Elfriede Dambacher, consultante en cosmétique bio

  • Quelle est la tendance sur le marché du bio allemand ?

Ces dix dernières années, le secteur de la cosmétique bio a connu une forte progression, avec une croissance de 7 à 10 % par an. Mais un ralentissement en 2016, autour de 4,5 %, sembler montrer un début de saturation, avec de très nombreux acteurs. De plus, la politique commerciale des drogueries exerce une pression sur les prix. Les chiffres d’affaires progressent donc moins rapidement que les ventes.

  • Pour autant, la demande est toujours là ?

Oui, bien sûr. Mais le revers de la médaille de cette croissance importante est le risque de greenwashing.

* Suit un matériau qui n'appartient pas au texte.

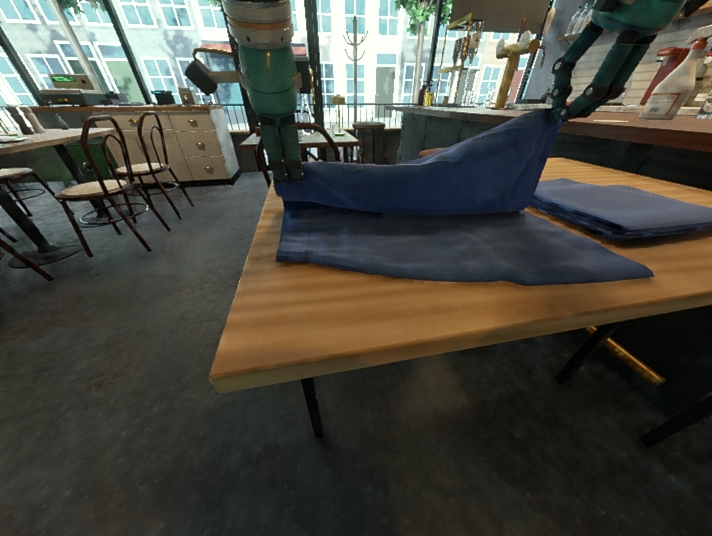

De nouvelles lignes de produits ciblent de nouveaux consommateurs, moins éclairés, qui se laissent principalement influencer par le packaging ou la présence de quelques ingrédients verts. Il devient encore plus important de distinguer les véritables produits biologiques.

  • Comment faire ?

Un label européen unique pourrait venir clarifier les appellations. De leur côté, les fabricants doivent aussi vanter haut et fort les qualités et les particularités de leurs produits biologiques, que ce soit dans la publicité ou directement dans les points de vente. Je suis persuadée qu’ils peuvent devenir encore plus créatifs.